Assim, os indivíduos que apresentem comportamentos altruístas para com outros aparentados a ele podem aumentar a chance de transmissão de seus genes se beneficiar um número equivalente de descendentes a sua aptidão pessoal.

Aptidão pessoal é o número de descendentes que um indivíduo gera, independentemente de qual indivíduo resgata, cria, ou suporta aquela prole.

Aptidão inclusiva é o número de equivalentes de descendentes que um indivíduo cria, resgata, ou de outra forma, sustenta por meio de seu comportamento, independentemente de quem os gera por reprodução.

Em organismos diplóides, os descendentes diretos de um indivíduo carregam \(1/2\) dos seus genes, definindo o que chamamos de equivalente de descendente. Assim, um sobrinho (filho de seu irmão) carrega \(1/4\) dos seus genes, possuindo \(1/2\) de equivalente de descendente. Da mesma forma, um primo de segundo grau (o filho de seu primo) tem 1/16 dos seus genes, e tem 1/8 de equivalente de descendente. Logo, para os genes, dois sobrinhos, ou oito primos de segundo grau, equivalem a um filho.

De acordo com a regra de Hamilton, os genes associados a comportamentos altruístas aumentarão em frequência quando:

\[ rB > C \]

Onde,

\(r\) é a relação de parentesco do destinatário com o ator,

\(B\) é o benefício reprodutivo obtido pelo destinatário do ato altruísta, e,

\(C\) é o custo reprodutivo para o ator do ato altruísta.

Um exemplo clássico de de seleção de parentesco ocorre nos cães-de-pradaria (Cynomys ludovicianus), os quai mais propensos a dar chamados de alarme se seu grupo doméstico incluir indivíduos aparentados.


Hamilton 1964. doi: 10.1016/0022-5193(64)90038-4

Hamilton 1964. doi: 10.1016/0022-5193(64)90039-6

Birch 2016. doi: 10.1086/687869


14.8.3 Efeito barba-verde

O efeito barba-verde é apresentado em um experimento mental onde a distinção entre reconhecimento/discriminação de parentesco é uma “barba verde” hipotética, onde se imagina que um gene para comportamento social também causa um fenotípico distintivo que pode ser reconhecido por outros portadores do gene.

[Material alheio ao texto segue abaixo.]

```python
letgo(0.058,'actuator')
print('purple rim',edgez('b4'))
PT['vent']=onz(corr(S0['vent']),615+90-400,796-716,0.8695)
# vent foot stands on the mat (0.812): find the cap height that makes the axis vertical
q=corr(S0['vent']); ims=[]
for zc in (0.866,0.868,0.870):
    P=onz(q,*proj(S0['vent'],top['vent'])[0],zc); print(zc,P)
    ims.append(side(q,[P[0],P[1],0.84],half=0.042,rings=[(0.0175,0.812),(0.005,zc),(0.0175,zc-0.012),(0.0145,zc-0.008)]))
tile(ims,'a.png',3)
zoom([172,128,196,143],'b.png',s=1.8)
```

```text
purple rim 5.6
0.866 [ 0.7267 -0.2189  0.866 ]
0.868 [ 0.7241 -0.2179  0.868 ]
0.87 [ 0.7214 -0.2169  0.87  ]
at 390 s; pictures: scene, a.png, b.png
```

Assim, formas de auto-reconhecimento genético permitem que o gene em um indivíduo direcione benefícios para outros indivíduos que possuem o mesmo gene.

Por exemplo, o número de rainhas por colônia de formigas-de-fogo (Solenopsis invicta) parece estar associado a genótipos operários no gene de proteína de ligação a feromônio Gp-9.


Um portador de um alelo de comportamento direciona o altruísmo para um portador de um alelo de barba que, devido ao desequilíbrio de ligação entre os dois loci, também é provável que seja um portador do alelo de comportamento. Adaptado de Gardner ([2019](https://doi.org/10.1016/j.cub.2019.03.063))

Figura 14.20: Um portador de um alelo de comportamento direciona o altruísmo para um portador de um alelo de barba que, devido ao desequilíbrio de ligação entre os dois loci, também é provável que seja um portador do alelo de comportamento. Adaptado de Gardner (2019)


Keller & Ross 1998. doi: 10.1038/29064

Krieger & Ross 2002. doi: 10.1126/science.1065247

Krieger & Ross 2005. doi: 10.1093/molbev/msi203

Gardner 2019. doi: 10.1016/j.cub.2019.03.063


14.9 Exercícios

14.9.1 Exercício 1 – Resistência a inseticidas

A resistência a inseticidas organofosfatados e carbamatados em espécies de mosquitos Culex e Anopheles pode ser mediada por quatro mutações independentes no gene da acetilcolinesterase (ace-1). As mutações, resultando em G119S (uma glicina, na posição 119, substituída por uma serina), tornam a enzima insensível à inibição por essses inseticidas (Weill et al 2004).

Desta forma, responda:

  • Que tipo de seleção essa variante mutante irá promover?

  • Se os mosquitos que possuem esse alelo de resistência pudessem sobreviver e se reproduzir 10 vezes mais do que os que possuem o alelo sensível, quanto tempo levaria para que a frequência do alelo mudasse de \(p_{G119S} = 0.01\) para \(p_{G119S} = 0.5\)?


14.9.2 Exercício 2 – Equilíbrio mutação-seleção

Imagine um alelo que seja letal em homozigose (deletério) em uma população de Drosophila. Suponha que esse alelo seja mantido por equilíbrio mutação-seleção com \(\mu = 5 \times 10^{-6}\). Calcule a frequência do alelo para:

  • Um recessivo completo.

  • Um dominante parcial, quando o grau de dominância é \(h = 0.025\).